Review
Copyright ©The Author(s) 2016.
World J Cardiol. Jul 26, 2016; 8(7): 413-424
Published online Jul 26, 2016. doi: 10.4330/wjc.v8.i7.413
Figure 1
Figure 1 Left ventriculography showing different types of takotsubo cardiomyopathy. A: Takotsubo cardiomyopathy (TTC) typical form. On systole the left ventricle presents akinesis of the apex and hyperkinesis of the basal segments; B: Mid-ventricular variant. On systole the mid-segments are akinetic while the apical and basal segments are normal; C: “Inverted TTC”. Basal and mid-segments are akinetic on systole while the apex is hyperkinetic.
Figure 2
Figure 2 Electrocardiographic evolutionary changes in a 65-year-old woman with typical takotsubo cardiomyopathy.
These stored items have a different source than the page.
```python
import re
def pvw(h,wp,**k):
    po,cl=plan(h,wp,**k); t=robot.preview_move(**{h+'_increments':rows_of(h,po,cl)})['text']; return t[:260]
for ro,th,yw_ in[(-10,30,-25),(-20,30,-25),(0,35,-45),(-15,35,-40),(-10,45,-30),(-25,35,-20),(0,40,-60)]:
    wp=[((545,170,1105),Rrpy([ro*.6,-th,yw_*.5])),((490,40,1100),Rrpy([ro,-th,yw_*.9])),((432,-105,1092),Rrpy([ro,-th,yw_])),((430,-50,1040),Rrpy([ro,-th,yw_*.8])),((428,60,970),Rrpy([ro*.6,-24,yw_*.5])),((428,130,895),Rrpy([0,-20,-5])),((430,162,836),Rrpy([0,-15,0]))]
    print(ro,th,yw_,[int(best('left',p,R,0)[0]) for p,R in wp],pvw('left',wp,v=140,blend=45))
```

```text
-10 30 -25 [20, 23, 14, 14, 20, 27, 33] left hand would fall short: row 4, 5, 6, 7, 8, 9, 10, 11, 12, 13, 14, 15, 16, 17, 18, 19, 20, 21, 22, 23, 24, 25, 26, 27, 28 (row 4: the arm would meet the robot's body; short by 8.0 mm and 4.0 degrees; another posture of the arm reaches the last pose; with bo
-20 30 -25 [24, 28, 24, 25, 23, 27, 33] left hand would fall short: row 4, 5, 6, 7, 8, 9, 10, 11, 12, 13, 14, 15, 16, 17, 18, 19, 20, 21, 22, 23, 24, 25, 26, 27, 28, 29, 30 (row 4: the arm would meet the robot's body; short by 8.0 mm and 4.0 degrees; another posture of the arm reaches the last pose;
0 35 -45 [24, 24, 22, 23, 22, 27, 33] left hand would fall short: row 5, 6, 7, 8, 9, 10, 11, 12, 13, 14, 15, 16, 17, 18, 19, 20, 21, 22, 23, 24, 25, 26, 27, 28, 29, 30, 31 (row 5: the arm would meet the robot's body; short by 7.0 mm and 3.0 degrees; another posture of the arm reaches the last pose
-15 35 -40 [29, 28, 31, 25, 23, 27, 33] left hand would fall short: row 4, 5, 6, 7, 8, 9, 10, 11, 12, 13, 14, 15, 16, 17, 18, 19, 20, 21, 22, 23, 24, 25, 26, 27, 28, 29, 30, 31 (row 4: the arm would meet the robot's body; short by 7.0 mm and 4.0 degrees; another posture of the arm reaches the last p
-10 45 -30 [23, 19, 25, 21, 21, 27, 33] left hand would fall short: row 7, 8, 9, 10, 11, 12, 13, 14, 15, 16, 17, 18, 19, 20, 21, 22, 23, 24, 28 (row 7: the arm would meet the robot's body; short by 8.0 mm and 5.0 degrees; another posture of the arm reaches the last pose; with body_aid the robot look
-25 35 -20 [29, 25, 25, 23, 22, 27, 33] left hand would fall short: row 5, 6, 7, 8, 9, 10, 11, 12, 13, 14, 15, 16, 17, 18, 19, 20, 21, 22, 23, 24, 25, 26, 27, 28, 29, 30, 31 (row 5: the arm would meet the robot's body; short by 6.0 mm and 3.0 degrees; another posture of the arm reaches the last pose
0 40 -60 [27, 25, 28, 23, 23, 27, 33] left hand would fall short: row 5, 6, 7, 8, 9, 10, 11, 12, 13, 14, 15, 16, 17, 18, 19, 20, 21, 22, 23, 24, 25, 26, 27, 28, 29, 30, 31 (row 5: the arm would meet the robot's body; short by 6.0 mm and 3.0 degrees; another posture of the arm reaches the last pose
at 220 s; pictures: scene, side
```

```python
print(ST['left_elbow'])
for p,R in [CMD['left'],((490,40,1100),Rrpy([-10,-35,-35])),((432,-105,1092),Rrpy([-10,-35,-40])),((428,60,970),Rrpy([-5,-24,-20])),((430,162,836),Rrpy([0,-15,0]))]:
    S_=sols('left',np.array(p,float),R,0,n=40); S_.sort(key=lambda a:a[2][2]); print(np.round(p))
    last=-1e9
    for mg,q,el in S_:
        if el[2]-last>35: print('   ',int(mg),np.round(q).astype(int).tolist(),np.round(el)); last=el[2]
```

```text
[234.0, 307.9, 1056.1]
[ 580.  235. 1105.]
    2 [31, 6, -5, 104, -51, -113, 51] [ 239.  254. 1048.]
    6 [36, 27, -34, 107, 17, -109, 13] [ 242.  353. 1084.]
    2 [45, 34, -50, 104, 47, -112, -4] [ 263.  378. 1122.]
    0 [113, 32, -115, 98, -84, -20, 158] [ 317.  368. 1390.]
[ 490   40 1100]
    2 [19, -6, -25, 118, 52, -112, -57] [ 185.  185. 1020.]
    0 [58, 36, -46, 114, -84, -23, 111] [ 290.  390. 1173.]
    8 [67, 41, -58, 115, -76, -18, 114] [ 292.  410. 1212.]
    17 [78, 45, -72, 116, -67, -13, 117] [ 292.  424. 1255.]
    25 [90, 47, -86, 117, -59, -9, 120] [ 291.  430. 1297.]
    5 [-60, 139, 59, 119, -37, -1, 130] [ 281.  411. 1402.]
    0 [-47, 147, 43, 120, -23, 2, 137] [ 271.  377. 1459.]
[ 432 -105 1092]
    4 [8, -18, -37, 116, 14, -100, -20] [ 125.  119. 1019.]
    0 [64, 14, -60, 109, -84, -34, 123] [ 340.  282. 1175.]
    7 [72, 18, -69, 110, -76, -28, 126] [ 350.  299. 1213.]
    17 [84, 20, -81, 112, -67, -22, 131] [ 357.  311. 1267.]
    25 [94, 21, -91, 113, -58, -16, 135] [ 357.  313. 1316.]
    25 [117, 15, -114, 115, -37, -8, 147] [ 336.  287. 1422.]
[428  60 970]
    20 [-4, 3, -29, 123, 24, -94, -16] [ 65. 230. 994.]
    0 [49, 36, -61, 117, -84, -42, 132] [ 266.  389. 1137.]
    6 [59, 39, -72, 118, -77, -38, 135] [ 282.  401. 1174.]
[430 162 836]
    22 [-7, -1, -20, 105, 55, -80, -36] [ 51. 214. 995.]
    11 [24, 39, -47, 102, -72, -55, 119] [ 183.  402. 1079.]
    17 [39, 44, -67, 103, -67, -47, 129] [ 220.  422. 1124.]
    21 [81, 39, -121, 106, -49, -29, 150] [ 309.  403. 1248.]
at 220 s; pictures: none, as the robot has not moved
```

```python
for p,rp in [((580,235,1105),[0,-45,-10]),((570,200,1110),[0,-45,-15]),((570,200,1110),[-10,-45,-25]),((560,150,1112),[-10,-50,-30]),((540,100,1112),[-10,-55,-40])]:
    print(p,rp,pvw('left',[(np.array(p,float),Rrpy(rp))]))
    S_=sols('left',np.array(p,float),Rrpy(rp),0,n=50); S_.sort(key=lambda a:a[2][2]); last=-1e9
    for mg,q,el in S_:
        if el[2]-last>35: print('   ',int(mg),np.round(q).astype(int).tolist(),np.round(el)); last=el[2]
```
A: Initial electrocardiographic (ECG) after 3 h of symptoms. There is diffuse ST-segment elevation (DI, aVL and all precordial leads except on V1); B: ECG after 24 h of symptoms. The ST-segment elevation seems to be more prominent. Note ST-segment depression on aVR. The T waves start to invert on leads with ST-segment elevation, except on V1 where there is a more prominent positive T wave; C: Third day. The ST-segment is almost normal. The T waves are now inverted, deep, wide and symmetrical on all leads except on aVR and V1 where they are positive. The corrected QT-interval is prolonged (520 milliseconds); D: ECG 3 wk later, outpatient. The T waves are almost normal and the QT-interval is not prolonged.